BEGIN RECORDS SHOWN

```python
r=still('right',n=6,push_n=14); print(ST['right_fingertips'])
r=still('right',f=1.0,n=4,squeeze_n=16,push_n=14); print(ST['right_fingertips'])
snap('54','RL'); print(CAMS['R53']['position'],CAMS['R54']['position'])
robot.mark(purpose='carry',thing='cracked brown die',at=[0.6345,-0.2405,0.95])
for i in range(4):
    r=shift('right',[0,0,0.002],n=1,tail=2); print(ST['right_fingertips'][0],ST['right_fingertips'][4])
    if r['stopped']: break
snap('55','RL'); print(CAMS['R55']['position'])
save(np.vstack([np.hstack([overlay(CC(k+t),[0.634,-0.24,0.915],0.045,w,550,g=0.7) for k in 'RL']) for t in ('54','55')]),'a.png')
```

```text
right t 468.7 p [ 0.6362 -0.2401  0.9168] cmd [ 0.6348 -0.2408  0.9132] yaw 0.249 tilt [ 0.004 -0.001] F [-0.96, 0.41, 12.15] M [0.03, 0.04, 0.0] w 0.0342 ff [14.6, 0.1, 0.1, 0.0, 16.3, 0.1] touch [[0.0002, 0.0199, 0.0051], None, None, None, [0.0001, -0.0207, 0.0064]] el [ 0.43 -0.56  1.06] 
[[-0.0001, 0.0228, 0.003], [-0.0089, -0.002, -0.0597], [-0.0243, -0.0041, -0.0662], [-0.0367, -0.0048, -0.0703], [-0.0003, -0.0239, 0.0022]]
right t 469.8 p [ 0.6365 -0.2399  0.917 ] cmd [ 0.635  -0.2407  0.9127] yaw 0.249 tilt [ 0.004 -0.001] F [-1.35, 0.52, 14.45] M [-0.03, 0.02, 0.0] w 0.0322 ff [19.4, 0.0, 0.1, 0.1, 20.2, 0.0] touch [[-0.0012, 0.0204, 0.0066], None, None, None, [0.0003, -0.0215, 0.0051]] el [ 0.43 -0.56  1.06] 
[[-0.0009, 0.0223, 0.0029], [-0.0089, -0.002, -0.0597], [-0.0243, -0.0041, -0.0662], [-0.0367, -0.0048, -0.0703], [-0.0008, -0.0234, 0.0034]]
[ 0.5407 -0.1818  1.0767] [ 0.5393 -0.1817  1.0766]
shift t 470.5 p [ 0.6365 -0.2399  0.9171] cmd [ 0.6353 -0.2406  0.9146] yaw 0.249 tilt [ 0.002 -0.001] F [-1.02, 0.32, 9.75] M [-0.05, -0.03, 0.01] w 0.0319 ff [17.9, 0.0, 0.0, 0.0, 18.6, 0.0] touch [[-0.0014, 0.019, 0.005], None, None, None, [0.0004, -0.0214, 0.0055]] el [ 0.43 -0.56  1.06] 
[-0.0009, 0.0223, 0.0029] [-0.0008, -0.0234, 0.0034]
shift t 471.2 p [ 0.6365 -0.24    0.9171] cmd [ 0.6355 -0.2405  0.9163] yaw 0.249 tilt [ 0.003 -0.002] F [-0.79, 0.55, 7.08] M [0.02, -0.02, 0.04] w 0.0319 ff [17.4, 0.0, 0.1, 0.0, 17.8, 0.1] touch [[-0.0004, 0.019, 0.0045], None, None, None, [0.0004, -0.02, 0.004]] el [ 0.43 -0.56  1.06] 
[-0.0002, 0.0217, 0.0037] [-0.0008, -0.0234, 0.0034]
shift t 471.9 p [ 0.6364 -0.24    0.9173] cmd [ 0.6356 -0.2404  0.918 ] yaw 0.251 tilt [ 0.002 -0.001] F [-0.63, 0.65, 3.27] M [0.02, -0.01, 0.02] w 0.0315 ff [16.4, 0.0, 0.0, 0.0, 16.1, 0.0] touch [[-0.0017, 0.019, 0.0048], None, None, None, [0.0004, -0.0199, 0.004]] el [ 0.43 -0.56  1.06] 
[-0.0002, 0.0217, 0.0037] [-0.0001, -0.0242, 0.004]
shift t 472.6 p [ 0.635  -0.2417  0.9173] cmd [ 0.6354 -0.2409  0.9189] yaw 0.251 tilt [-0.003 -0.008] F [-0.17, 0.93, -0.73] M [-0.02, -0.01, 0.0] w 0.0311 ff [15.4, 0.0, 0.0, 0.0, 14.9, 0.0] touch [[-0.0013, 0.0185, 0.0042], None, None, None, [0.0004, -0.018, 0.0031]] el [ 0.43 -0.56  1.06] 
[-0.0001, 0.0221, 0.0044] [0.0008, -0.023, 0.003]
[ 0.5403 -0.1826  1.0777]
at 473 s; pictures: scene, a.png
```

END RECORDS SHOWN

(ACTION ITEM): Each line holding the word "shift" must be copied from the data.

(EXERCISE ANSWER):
    r=shift('right',[0,0,0.002],n=1,tail=2); print(ST['right_fingertips'][0],ST['right_fingertips'][4])
shift t 470.5 p [ 0.6365 -0.2399  0.9171] cmd [ 0.6353 -0.2406  0.9146] yaw 0.249 tilt [ 0.002 -0.001] F [-1.02, 0.32, 9.75] M [-0.05, -0.03, 0.01] w 0.0319 ff [17.9, 0.0, 0.0, 0.0, 18.6, 0.0] touch [[-0.0014, 0.019, 0.005], None, None, None, [0.0004, -0.0214, 0.0055]] el [ 0.43 -0.56  1.06] 
shift t 471.2 p [ 0.6365 -0.24    0.9171] cmd [ 0.6355 -0.2405  0.9163] yaw 0.249 tilt [ 0.003 -0.002] F [-0.79, 0.55, 7.08] M [0.02, -0.02, 0.04] w 0.0319 ff [17.4, 0.0, 0.1, 0.0, 17.8, 0.1] touch [[-0.0004, 0.019, 0.0045], None, None, None, [0.0004, -0.02, 0.004]] el [ 0.43 -0.56  1.06] 
shift t 471.9 p [ 0.6364 -0.24    0.9173] cmd [ 0.6356 -0.2404  0.918 ] yaw 0.251 tilt [ 0.002 -0.001] F [-0.63, 0.65, 3.27] M [0.02, -0.01, 0.02] w 0.0315 ff [16.4, 0.0, 0.0, 0.0, 16.1, 0.0] touch [[-0.0017, 0.019, 0.0048], None, None, None, [0.0004, -0.0199, 0.004]] el [ 0.43 -0.56  1.06] 
shift t 472.6 p [ 0.635  -0.2417  0.9173] cmd [ 0.6354 -0.2409  0.9189] yaw 0.251 tilt [-0.003 -0.008] F [-0.17, 0.93, -0.73] M [-0.02, -0.01, 0.0] w 0.0311 ff [15.4, 0.0, 0.0, 0.0, 14.9, 0.0] touch [[-0.0013, 0.0185, 0.0042], None, None, None, [0.0004, -0.018, 0.0031]] el [ 0.43 -0.56  1.06] 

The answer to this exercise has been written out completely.